View Full Version : Live streaming overseas


Adrian Tan
October 18th, 2012, 07:54 PM
This one's new for me. Bride would like wedding streamed live overseas for relatives who can't be present.

Now, I'm able to live stream over the net. Every iPhone can do that. But what if she wants higher quality? Presumably anything sent over the net is going to be very low res.

How do broadcasters transmit live feeds from reporters? I know nothing of what's involved. And is something like this practical for a wedding?

John Knight
October 18th, 2012, 08:44 PM
See

http://www.dvinfo.net/forum/wedding-event-videography-techniques/498860-anyone-producing-live-wedding-streaming.html

and

http://www.dvinfo.net/forum/wedding-event-videography-techniques/506714-what-charge-web-streaming-option.html

Adrian Tan
October 18th, 2012, 09:09 PM
Thanks for the helpful links! I think the whole idea of broadcasting weddings so that anyone, anywhere, with a mobile phone, can be watching at the same time, is kind of exciting.

One thing I'm starting to look into, and which I don't think anyone's really mentioned, is satellite transmission. Anyone here have any experience with that? Seems to be able to provide more stable connection than trying to stream over WiFi; and, if it's possible to rent a transmitting dish, it seems like an option if the church doesn't have internet access.

In terms of quality, though, I guess your resolution is still going to be limited by delivery format, if the end result is going to be broadcast over the internet anyway. I'm skeptical that one can replicate broadcast quality transmissions without a receiving dish.

John Knight
October 18th, 2012, 09:44 PM
Live Streaming is great... works like magic in every Hollywood movie I've ever seen! I mean, what could possibly go wrong?

Chip Thome
October 18th, 2012, 11:53 PM
Adrian this is a mathematical question and mathematical answer. When you solve those, then you can consider gear to fall within those perimeters.

It's just bits of data. You camera pumps out X bazillion bits of data and an internet connection will send X bazillion bits of data. If the connection is sending more bits than your camera is pumping, great, you are home free. If the camera is pumping more data than the connection will send.....oooopppsss, you got a problem.

Hardwired internet will give you something more "consistent" in data flow than wireless will. That you know from your phone and it's signal strength in various areas you have been. But the big issue for sending video data on a consumer based connection is your upstream is most likely just a fraction of your downstream speeds. The commercial sites, I WOULD GUESS, most likely are tied right into "the pipe" and are sending near a rate as what you are receiving.

Good luck with this.

Adrian Tan
October 19th, 2012, 02:37 AM
Have to say that, after wasting hours exploring options, those earlier posts that John linked to do cover everything!

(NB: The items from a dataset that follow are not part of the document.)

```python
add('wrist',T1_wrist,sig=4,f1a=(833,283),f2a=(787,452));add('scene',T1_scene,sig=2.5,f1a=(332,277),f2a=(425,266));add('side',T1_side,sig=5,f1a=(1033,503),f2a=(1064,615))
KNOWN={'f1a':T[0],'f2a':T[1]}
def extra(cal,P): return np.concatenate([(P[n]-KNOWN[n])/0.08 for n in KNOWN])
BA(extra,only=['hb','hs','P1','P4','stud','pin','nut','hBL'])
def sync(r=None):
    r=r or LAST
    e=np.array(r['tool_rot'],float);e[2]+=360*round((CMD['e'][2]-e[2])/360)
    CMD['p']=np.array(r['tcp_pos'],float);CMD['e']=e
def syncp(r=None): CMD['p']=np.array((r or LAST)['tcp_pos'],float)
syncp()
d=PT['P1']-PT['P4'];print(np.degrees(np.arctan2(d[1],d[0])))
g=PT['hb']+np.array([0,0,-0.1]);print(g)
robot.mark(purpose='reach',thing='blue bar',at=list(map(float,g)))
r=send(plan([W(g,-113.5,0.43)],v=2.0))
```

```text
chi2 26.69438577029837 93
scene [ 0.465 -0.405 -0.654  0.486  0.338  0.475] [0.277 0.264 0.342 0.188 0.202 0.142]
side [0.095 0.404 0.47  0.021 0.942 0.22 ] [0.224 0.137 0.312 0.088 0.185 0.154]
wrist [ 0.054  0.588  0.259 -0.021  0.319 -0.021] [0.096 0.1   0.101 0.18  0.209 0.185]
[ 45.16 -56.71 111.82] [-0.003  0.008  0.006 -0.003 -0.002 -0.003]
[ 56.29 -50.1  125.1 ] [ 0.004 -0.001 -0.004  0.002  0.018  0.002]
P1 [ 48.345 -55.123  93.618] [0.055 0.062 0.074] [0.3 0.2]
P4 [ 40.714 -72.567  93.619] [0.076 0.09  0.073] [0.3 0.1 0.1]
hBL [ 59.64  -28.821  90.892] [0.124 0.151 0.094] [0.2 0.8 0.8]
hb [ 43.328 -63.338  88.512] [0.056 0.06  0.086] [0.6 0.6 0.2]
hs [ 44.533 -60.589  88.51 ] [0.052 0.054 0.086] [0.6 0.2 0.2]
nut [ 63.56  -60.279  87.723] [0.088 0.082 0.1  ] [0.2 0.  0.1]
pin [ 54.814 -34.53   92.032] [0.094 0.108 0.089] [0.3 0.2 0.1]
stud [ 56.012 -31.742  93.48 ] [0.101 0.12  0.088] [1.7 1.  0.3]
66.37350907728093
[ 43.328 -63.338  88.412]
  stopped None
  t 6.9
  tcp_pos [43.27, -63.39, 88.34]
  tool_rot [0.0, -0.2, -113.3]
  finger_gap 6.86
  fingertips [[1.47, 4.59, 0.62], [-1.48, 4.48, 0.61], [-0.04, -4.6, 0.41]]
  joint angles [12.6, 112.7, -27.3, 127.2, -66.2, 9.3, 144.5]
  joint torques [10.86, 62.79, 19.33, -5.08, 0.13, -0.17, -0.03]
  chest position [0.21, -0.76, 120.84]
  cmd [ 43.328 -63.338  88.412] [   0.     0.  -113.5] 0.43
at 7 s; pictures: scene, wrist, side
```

Satellite schmatellite. Rental companies around here don't provide equipment for it and don't know anything about it. The few Aussie companies offering a live event satellite service seem to have gone out of business.

I'll keep comparing options and prices between the various live streaming companies (and there seem to be lots of them), but main choice did seem to be (as John seems to have discovered years ago):

-- Ustream. Can embed it anywhere; streams to Facebook; streams to mobiles if you download the app. Free if you don't care about advertisements; $100 a month if you do. $200 for software, and then you need a modem, cabling, laptop, camera.

Chris Medico
October 19th, 2012, 06:56 AM
Don't forget you also need a fast UPLOAD connection speed. Most internet connections are biased towards the DOWNLOAD speed. If you don't have at least 1mb up then there will be real compromises in the video quality.